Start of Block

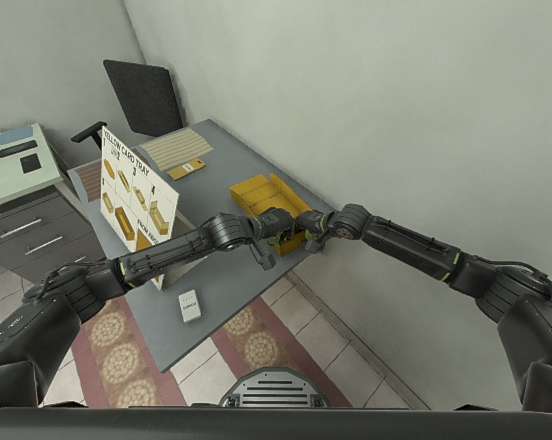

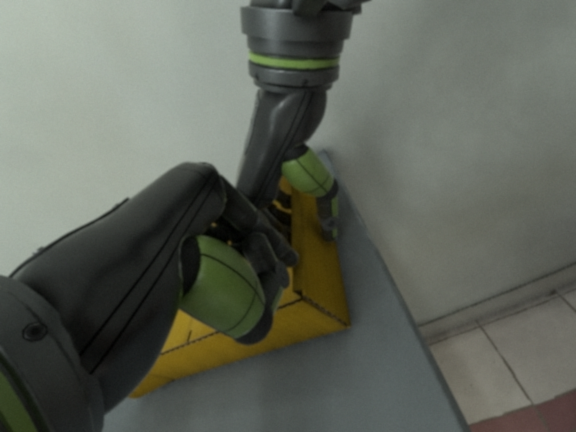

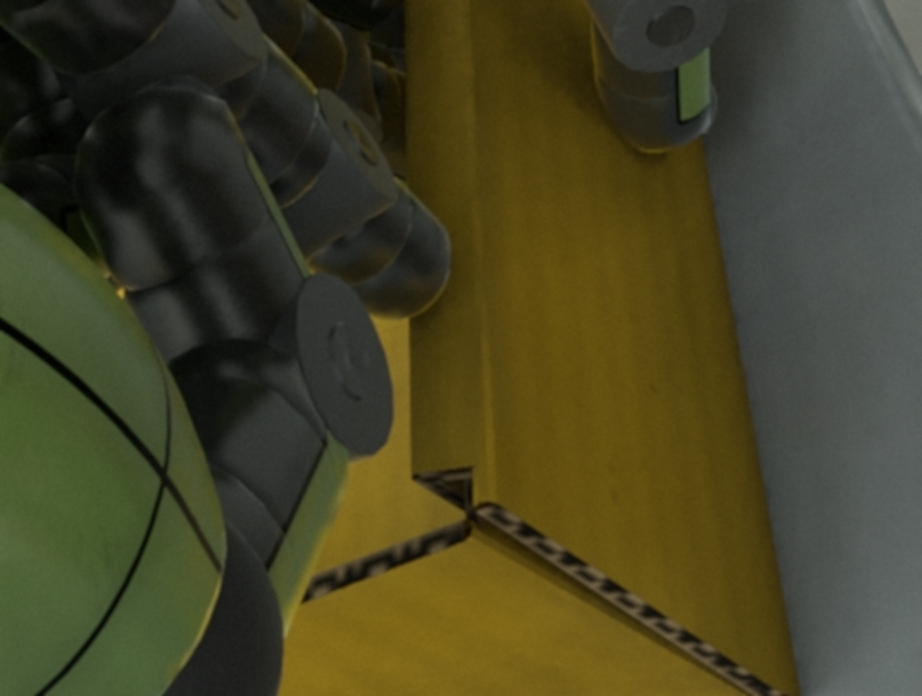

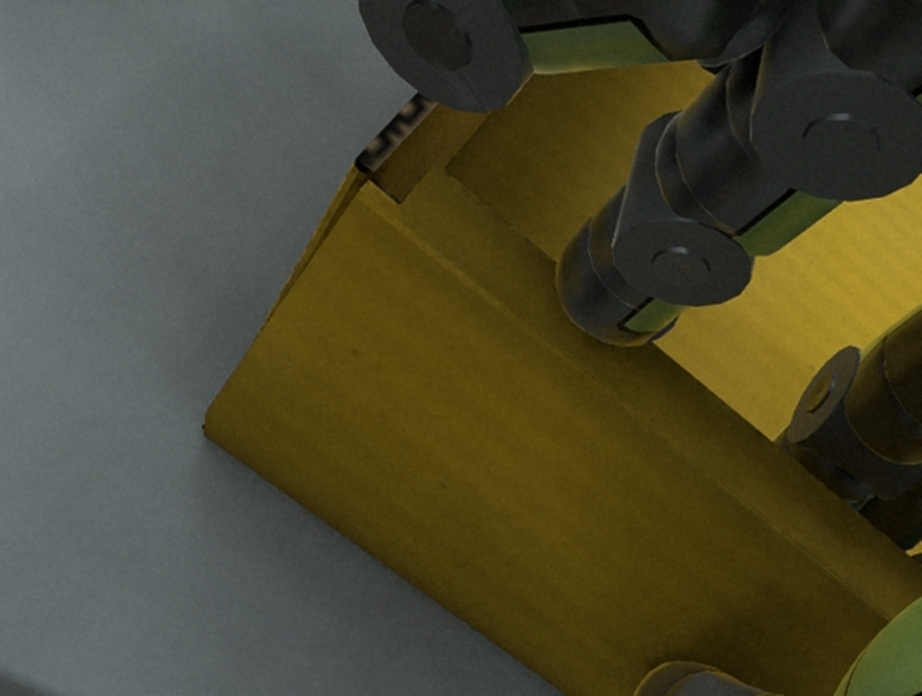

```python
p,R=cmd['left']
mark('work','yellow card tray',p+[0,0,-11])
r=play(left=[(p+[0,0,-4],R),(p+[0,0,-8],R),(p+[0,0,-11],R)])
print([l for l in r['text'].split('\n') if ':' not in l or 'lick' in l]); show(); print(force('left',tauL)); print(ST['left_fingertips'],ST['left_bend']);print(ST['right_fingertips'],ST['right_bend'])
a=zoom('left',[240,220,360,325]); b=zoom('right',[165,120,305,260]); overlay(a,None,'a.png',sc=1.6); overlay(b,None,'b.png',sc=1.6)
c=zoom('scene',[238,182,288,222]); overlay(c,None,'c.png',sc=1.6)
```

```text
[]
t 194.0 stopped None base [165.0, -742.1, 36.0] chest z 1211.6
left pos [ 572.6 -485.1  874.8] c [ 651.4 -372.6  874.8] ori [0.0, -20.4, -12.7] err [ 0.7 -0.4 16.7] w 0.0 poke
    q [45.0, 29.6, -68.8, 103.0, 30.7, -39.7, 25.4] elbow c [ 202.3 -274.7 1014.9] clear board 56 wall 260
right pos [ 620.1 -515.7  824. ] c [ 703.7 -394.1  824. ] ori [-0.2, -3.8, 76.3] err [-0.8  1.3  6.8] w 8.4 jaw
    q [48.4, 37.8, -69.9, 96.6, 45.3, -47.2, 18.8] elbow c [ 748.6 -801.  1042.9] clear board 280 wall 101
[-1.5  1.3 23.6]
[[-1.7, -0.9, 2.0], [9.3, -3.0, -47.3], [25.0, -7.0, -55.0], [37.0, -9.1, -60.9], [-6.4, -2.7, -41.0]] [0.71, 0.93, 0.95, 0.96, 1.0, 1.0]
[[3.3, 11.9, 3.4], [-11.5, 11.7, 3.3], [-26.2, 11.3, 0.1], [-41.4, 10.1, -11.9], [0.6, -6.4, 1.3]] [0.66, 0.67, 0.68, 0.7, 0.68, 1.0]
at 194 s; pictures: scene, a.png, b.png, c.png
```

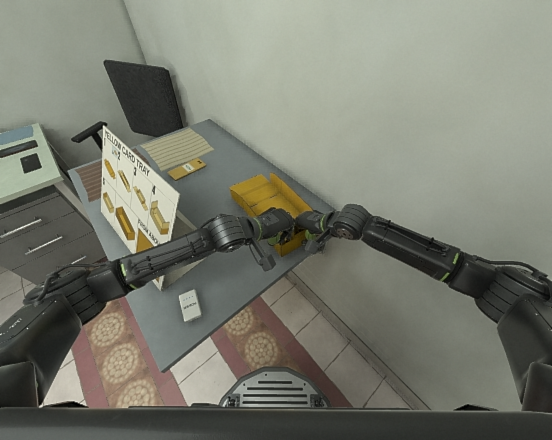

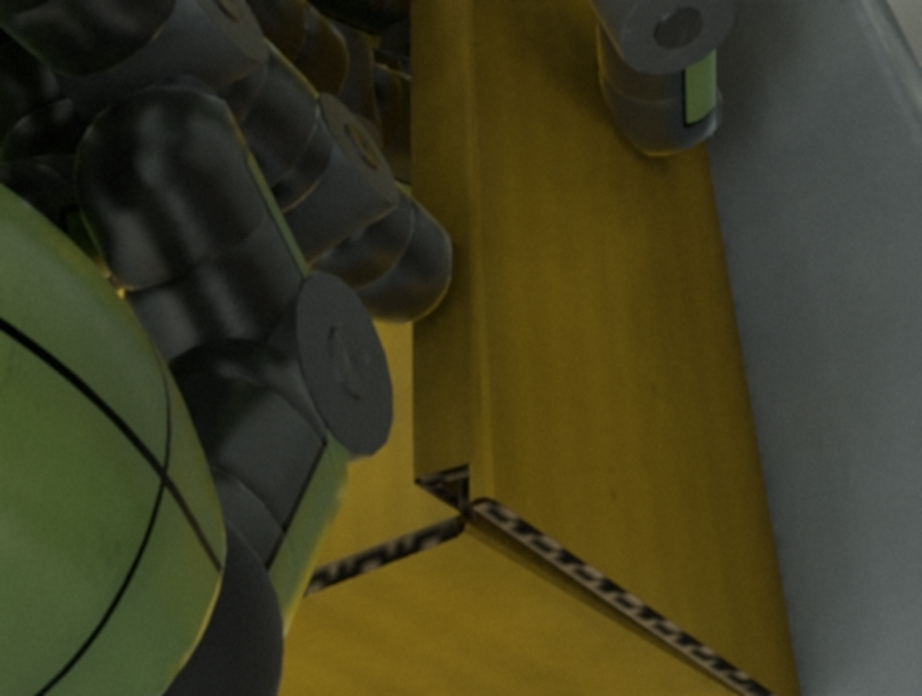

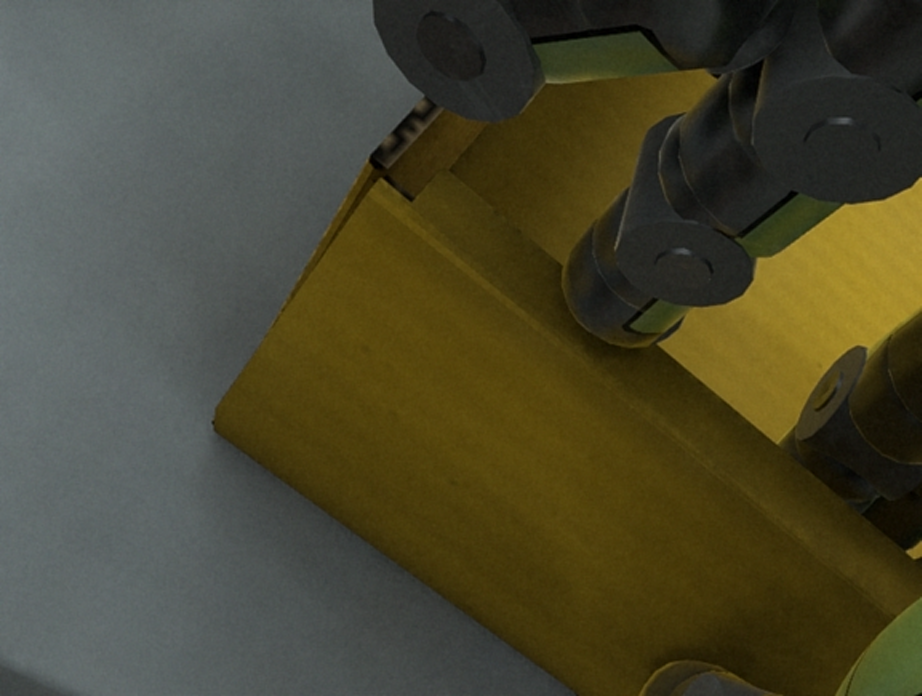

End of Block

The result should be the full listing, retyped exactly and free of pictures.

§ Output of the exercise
```python
p,R=cmd['left']
mark('work','yellow card tray',p+[0,0,-11])
r=play(left=[(p+[0,0,-4],R),(p+[0,0,-8],R),(p+[0,0,-11],R)])
print([l for l in r['text'].split('\n') if ':' not in l or 'lick' in l]); show(); print(force('left',tauL)); print(ST['left_fingertips'],ST['left_bend']);print(ST['right_fingertips'],ST['right_bend'])
a=zoom('left',[240,220,360,325]); b=zoom('right',[165,120,305,260]); overlay(a,None,'a.png',sc=1.6); overlay(b,None,'b.png',sc=1.6)
c=zoom('scene',[238,182,288,222]); overlay(c,None,'c.png',sc=1.6)
```

```text
[]
t 194.0 stopped None base [165.0, -742.1, 36.0] chest z 1211.6
left pos [ 572.6 -485.1  874.8] c [ 651.4 -372.6  874.8] ori [0.0, -20.4, -12.7] err [ 0.7 -0.4 16.7] w 0.0 poke
    q [45.0, 29.6, -68.8, 103.0, 30.7, -39.7, 25.4] elbow c [ 202.3 -274.7 1014.9] clear board 56 wall 260
right pos [ 620.1 -515.7  824. ] c [ 703.7 -394.1  824. ] ori [-0.2, -3.8, 76.3] err [-0.8  1.3  6.8] w 8.4 jaw
    q [48.4, 37.8, -69.9, 96.6, 45.3, -47.2, 18.8] elbow c [ 748.6 -801.  1042.9] clear board 280 wall 101
[-1.5  1.3 23.6]
[[-1.7, -0.9, 2.0], [9.3, -3.0, -47.3], [25.0, -7.0, -55.0], [37.0, -9.1, -60.9], [-6.4, -2.7, -41.0]] [0.71, 0.93, 0.95, 0.96, 1.0, 1.0]
[[3.3, 11.9, 3.4], [-11.5, 11.7, 3.3], [-26.2, 11.3, 0.1], [-41.4, 10.1, -11.9], [0.6, -6.4, 1.3]] [0.66, 0.67, 0.68, 0.7, 0.68, 1.0]
at 194 s; pictures: scene, a.png, b.png, c.png
```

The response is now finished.